"Okçular Tepesi"ni Terk Etmeyin!

Uhud dağının eteklerinde müşriklerle yapılan ikinci savaşta Peygamber Efendimiz (s.a.v.) Müslümanlara arkadan gelebilecek saldırıyı önlemek amacıyla dağın eteklerine okçuları yerleştirmiş ve kendisi emir verene kadar bu tepeyi terk etmemelerini söylemişti.

Müslümanların savaşın başında öne geçmelerinin ardından "okçular tepesini" terk eden askerlere arkadan yapılan saldırı sonrasında müşrikler birçok Müslümanı şehit etmiş ve Efendimiz'i (s.a.v.) yaralamışlardı. Türkiye'de 15 Temmuz'da yaşanan darbe girişiminin ardından milli irade sokaklara davet edildi ve kalkışma sonlandırılana kadar milletin meydanları terk etmemesi çağrısı yapıldı. İşte bugün "okçular tepesi" milletin kendi iradesine sahip çıktığı meydanlardır, "Okçular tepesi"ni terk etmeyelim!..

Müşriklerle yapılan ikinci cihad, Uhud dağının eteklerinde cereyan etmiştir. Efendimiz (s.a.v.) mücâhidlerin konumunu, Uhud dağını arkasına alacak şekilde belirlemişti.

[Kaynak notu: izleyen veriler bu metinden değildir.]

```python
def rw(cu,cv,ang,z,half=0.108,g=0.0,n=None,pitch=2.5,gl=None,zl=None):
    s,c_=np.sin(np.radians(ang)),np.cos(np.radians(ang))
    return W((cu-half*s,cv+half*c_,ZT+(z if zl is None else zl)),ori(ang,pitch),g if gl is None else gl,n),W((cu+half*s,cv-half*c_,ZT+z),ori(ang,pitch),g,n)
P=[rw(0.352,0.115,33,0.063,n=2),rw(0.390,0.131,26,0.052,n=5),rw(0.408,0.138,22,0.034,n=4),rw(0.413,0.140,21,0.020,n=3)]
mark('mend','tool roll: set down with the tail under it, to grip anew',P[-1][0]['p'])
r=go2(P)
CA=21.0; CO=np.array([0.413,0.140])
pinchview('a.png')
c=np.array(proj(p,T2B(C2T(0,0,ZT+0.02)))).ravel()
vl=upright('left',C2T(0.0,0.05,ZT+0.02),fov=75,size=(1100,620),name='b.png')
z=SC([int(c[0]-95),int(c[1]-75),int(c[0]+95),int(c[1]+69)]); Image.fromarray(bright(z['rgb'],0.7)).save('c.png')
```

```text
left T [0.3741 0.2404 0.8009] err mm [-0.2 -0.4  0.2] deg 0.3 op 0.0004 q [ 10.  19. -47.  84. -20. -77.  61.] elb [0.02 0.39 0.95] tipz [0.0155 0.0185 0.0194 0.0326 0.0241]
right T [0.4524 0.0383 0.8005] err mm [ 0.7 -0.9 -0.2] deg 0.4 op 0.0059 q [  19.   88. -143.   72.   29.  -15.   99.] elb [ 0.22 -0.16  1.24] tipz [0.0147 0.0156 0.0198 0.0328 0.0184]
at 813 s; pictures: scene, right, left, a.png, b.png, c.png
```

Bu strateji, Uhud dağının mücâhidlere arkadan gelecek bir saldırıda siper olması demekti. (Muhammed Hamîdullah, okçular tepesine yerleştirdiği mücâhidlerle birlikte Rasûlülullah’ın (s.a.v) uyguladığı savaş stratejisinin, kendilerinden dört katı olan düşmana karşı koymalarına imkân verecek nitelikte olduğu tesbitini yapmaktadır.)

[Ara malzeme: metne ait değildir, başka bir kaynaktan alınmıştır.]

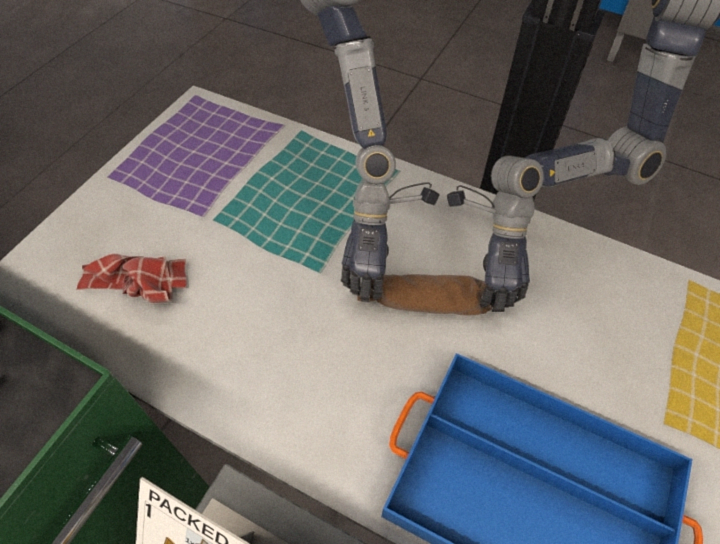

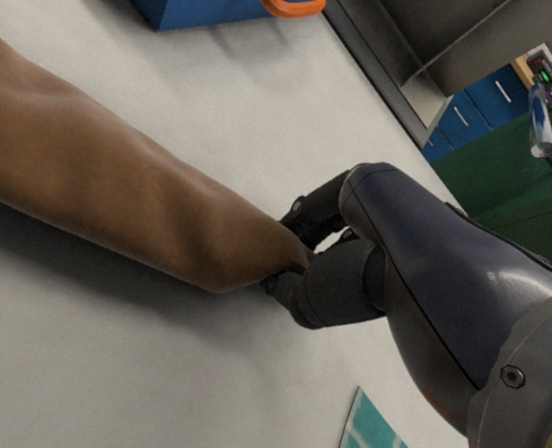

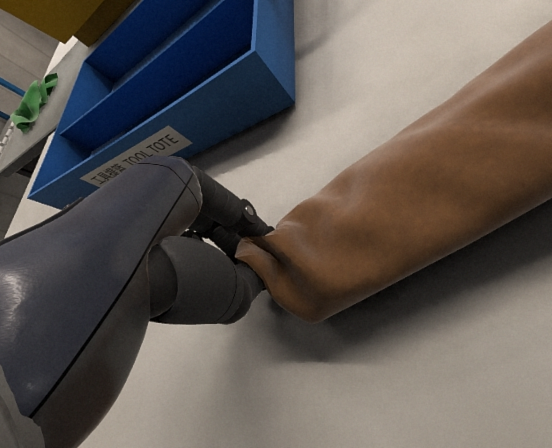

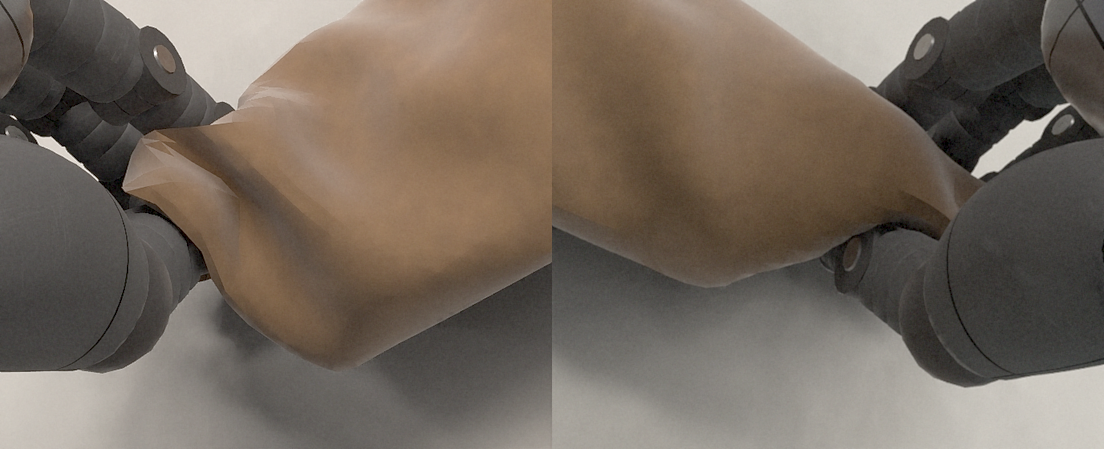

Efendimiz (s.a.v.) üç bin kişilik Mekke ordusunun Medine’ye doğru geldiğini haber alınca, sahâbe ile istişare etmiş, kendi görüşü şehrin içinde kalıp savunma savaşı yapmak iken, özellikle Bedir’e katılamamış genç sahabîlerin görüşünü kabul ederek Medine’nin dışında düşmanı karşılamak üzere harekete geçmişti.

Uhud Dağı’nın eteklerine gelince, düşmanın gelip dağın ön tarafına doğru konuşlandıklarını görünce, Efendimiz (s.a.v.) de en uygun bir şekilde askerlerini yerleştirmiş, stratejik bir konumu olan Ayneyn geçidine ise Abdullah b. Cübeyr komutasında elli okçu görevlendirmiş ve onlara şöyle talimat vermişti: “Ne şart ve durum olursa olsun asla burayı terk etmeyeceksiniz. Bizlerin cesetlerinin yaban kuşlar(akbabalar) tarafından parçalandığını görseniz bile yerinizi bırakmayacaksınız.” (İbn Sa’d, Tabakât, c. 2, s. 47; Ahmed b. Hanbel, el-Müsned, c. 4, s. 293)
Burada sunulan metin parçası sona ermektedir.